話すにつれて少しずつ言葉が詰まってきた。目が潤み、握りこぶしに力が入る。そんな俺の話を白石さんはただ黙って聞いていた。俺がすべてを話し終えるまで、隣に座っていた。
「……そう。話してくれてありがとう」
俺がすべてを話し終えると、白石さんはそう呟く。
俺はただ小刻みに震え、唇を噛み締めていた。話を聞いた白石さんが何を思ってたのかわからなかった。これから彼女から発せられる言葉に怯えた。しかし、俺の予想は当たらなかった。
「黒川君はこれからどうしたい?」
「……え?」
白石さんの言葉に俺は戸惑った。そんな俺の目を真っすぐ見ながら彼女は続けて質問する。
「黒川君は彼らとどうなりたい?」
「どうなりたいって……」
「黒川君の本心を教えて」
白石さんが俺の手を両手で包む。暖かい感触を感じる。
……俺の本心。
彼女の質問に俺は黙って考えた。教室が静かになる。
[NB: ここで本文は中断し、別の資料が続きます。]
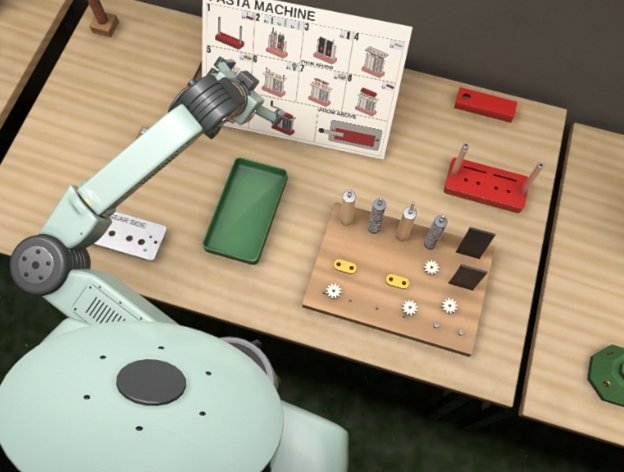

白石さんは俺に言葉を静かに待っていた。
「俺は……」
しばらくして俺はようやく口を開いた。
「あいつらをいるのが……」
「うん」
白石さんが俺の言葉に今度は相槌を打つ。
「辛くて……」
「うん」
「苦しくて……」
「うん」
「離れたかった」
「うん」
これは紛れもなく本心。これまであいつらに対して抱いていた想い。
「でも……」
そして……ここからは本当に誰にも言っていない本心。俺自身忘れかけていた想い。
「でも……本当は離れたくなかった」
「……」
白石さんの相槌がなくなる。
「どれだけあいつらとの違いを感じても離れたくなかった」
また涙があふれた。震える手を白石さんが強く握る。
「あいつらと友達でいたい」
「あいつらと一緒にいたい」
「あいつらの……隣にいたい!」
これが俺の本心。嫉妬と自己嫌悪の奥に隠れた俺の心からの想い。
俺は涙を袖で拭いながら立ち上がる。
「……どこに行くの?」
「あいつらのところ。もう一度話してくる」
一度あいつらに本心を伝えた。なら次はもう一つの本心を伝えなければならない。一度目にできなかったあいつらの顔を見て。
俺はドアに手をかける。
「彼らならまだ図書室にいるわ」
「! なんで……」
「鈴宮君もまだ家に帰ってないのよ」
俺が質問する前に白石さんは答えた。それを聞き俺は少し口角を上げる。
「ありがとう」
「どういたしまして」
白石さんにお礼を伝え、俺は走り出した。
「……頑張って」
白石さんが最後にそう言った気がした。